Bindings we'd pair with it
Mount point: Sold flat - recommended mount point -5 cm from center; set at fitting. Our pick: Chosen at fitting - we match a pin or hybrid touring binding to how and where you ski.
- Tech/pin touring bindingChosen at fitting
We match a model to your boots and mount it in the shop.
- Hybrid touring bindingChosen at fitting
Whether a pin or a hybrid model suits you depends on your boots and your use - we walk through it at fitting.
Black Crows' official instruction: do not mount this ski with telemark bindings. We fit and mount the binding to your boots and your use in the shop, and can pair pre-cut Pilus Draco Freebird skins at the same time.
Common Questions
- Can you mount telemark bindings on the Black Crows Draco Freebird?
- No. Black Crows' official instruction is do not mount this ski with telemark bindings. Use a pin or hybrid touring binding, fitted and mounted by a technician.
- What is the difference between the Draco Freebird and the Navis Freebird?
- Width and intent. The Navis Freebird runs a 104 mm waist and covers a broader range of touring days; the Draco (110-112 mm) is wider, twin-tipped and looser, built for descent-heavy days. Regular tourers are usually better matched by the Navis.
- Is the Draco Freebird good in deep powder?

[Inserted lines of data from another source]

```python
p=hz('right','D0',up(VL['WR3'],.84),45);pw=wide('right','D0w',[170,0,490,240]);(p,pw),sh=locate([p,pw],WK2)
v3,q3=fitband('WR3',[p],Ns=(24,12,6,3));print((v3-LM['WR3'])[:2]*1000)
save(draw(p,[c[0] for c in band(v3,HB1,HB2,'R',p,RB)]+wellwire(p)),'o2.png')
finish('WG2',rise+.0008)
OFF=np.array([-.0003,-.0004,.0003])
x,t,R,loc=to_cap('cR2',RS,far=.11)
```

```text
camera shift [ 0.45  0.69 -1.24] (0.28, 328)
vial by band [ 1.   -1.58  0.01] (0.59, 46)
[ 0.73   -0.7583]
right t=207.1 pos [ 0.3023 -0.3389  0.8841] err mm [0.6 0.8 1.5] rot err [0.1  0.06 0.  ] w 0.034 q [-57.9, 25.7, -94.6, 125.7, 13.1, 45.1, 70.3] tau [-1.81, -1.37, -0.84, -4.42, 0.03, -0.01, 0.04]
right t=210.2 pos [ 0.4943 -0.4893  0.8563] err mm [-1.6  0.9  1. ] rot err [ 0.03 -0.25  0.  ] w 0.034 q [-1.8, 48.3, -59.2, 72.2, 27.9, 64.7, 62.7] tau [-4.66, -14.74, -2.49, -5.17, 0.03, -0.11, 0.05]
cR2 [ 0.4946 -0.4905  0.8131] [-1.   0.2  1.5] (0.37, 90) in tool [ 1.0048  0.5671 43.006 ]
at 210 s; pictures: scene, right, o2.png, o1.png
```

- It is capable, not maximal. Independent tests put its float at average for a 110-112 mm ski - moderate rocker and a firm flex favor drive over surf. For float-first days, Black Crows' Nocta (122 mm) is the deeper-snow shape, though it is not a touring ski.
- What lengths does the Draco Freebird come in, and how do they differ?
- Three lengths: 175.2, 181.5 and 189.2 cm. The two shorter run a 110 mm waist and 21 m radius at 1,700 and 1,800 g per ski; the 189.2 steps to 112 mm, a 23 m radius and 1,925 g. Bring your boots and tell us how you tour - we will size it with you.
- Are there pre-cut skins for the Draco Freebird?
- Yes - Black Crows makes dedicated pre-cut Pilus Draco Freebird skins in all three lengths. We can pair them with the ski when we set up your binding.